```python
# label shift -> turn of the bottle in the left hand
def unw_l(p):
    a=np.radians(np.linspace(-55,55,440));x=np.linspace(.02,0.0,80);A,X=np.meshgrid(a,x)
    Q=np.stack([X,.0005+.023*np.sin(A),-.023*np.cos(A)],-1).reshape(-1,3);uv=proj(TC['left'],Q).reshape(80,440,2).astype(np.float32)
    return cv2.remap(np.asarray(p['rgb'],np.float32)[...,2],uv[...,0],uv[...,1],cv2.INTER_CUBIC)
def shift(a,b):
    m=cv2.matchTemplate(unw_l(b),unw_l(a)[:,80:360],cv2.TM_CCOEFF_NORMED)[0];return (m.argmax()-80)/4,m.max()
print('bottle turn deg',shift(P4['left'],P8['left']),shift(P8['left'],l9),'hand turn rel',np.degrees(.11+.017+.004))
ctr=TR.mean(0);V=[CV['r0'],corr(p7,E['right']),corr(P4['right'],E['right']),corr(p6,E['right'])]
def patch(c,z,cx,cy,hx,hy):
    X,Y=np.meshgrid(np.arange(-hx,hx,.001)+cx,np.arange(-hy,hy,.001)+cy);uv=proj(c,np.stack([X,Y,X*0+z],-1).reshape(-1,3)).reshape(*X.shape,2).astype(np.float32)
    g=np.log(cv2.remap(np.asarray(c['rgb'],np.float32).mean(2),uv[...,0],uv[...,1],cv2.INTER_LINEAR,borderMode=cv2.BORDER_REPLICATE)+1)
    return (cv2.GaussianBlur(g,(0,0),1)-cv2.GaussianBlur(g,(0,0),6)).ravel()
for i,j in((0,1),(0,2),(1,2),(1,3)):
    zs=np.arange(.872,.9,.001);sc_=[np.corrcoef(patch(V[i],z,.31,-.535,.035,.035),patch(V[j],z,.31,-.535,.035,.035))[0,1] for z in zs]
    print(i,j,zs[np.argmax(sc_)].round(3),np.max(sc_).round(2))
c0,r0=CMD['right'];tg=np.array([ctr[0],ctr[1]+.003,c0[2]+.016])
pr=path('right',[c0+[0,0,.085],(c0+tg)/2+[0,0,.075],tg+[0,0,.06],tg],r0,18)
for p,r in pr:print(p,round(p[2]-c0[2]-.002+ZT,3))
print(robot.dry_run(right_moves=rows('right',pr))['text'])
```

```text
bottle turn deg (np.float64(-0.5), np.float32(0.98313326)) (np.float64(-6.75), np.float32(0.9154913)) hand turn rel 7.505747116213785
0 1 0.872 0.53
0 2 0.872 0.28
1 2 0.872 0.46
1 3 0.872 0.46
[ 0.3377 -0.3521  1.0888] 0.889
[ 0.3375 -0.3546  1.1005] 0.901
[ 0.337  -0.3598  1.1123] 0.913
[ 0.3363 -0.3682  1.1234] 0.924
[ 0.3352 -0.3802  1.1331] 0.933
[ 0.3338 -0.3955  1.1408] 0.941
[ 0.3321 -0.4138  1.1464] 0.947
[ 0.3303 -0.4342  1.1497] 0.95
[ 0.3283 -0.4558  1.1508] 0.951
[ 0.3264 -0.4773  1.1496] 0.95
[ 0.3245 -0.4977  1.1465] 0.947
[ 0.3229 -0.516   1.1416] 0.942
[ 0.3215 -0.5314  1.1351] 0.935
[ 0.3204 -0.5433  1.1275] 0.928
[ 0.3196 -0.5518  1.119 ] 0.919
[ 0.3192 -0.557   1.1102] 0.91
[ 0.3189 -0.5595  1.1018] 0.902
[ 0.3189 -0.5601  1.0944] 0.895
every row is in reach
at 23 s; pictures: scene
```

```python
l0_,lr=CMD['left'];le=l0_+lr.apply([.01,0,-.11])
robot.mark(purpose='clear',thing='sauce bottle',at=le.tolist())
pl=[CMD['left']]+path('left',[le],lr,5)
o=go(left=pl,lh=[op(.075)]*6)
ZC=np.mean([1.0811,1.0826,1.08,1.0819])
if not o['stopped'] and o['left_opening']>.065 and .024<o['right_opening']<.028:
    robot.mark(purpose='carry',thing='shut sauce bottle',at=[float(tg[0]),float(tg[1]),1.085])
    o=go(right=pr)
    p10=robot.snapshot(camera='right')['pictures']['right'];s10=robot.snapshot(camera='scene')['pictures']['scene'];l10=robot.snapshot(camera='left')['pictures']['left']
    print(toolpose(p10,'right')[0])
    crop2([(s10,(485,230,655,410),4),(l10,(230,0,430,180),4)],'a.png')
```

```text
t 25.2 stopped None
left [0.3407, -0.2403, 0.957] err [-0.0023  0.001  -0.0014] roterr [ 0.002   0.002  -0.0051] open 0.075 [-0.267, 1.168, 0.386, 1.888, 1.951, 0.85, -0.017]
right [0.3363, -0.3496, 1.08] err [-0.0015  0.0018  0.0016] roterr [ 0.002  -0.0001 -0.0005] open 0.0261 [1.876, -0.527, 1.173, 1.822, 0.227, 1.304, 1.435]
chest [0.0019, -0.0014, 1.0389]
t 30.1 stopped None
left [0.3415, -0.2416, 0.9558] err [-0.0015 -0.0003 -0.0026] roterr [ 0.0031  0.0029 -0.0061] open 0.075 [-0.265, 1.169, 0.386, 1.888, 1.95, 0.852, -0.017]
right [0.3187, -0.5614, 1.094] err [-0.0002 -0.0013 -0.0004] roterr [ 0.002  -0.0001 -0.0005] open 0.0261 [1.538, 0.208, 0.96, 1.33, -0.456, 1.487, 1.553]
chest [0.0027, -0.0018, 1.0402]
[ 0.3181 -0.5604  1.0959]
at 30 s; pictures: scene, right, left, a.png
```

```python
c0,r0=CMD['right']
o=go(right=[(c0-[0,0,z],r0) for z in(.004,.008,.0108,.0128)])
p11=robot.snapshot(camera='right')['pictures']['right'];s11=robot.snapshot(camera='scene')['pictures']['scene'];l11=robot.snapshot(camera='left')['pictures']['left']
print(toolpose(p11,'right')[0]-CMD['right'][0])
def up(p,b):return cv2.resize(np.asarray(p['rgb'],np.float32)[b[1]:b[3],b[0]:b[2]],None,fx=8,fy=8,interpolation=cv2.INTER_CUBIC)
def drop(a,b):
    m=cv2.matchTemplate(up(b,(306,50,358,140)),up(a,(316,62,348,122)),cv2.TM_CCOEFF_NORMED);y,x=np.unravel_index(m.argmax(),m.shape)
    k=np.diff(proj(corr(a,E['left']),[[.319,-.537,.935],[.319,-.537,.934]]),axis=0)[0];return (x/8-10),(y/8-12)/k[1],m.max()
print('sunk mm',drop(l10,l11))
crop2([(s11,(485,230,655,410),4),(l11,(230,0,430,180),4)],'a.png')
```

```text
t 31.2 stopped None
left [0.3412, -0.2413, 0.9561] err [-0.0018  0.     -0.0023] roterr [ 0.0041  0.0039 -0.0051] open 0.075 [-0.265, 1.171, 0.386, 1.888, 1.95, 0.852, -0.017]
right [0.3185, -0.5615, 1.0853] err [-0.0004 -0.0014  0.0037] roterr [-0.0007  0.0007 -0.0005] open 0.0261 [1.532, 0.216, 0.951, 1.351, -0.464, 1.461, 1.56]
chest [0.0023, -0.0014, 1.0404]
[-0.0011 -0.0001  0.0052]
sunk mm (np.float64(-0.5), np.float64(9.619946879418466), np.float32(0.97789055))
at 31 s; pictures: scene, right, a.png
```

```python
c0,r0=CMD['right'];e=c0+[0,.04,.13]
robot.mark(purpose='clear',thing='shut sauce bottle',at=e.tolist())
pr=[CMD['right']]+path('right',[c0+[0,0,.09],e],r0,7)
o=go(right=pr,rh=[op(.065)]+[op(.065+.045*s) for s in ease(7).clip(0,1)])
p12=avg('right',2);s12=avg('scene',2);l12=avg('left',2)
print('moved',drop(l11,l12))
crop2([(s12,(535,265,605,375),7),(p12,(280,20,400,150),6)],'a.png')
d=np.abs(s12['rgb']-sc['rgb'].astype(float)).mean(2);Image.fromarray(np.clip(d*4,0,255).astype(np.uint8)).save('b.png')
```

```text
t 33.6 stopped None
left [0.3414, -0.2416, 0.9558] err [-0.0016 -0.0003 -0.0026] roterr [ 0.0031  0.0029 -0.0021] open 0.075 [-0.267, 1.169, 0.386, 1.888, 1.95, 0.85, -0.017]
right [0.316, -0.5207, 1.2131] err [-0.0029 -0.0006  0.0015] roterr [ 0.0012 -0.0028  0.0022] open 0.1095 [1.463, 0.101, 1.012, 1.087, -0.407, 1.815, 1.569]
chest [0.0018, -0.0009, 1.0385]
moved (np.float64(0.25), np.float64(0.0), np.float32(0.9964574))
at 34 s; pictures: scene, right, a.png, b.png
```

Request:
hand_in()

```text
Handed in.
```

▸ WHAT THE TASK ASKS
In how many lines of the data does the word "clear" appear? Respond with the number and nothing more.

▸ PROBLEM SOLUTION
2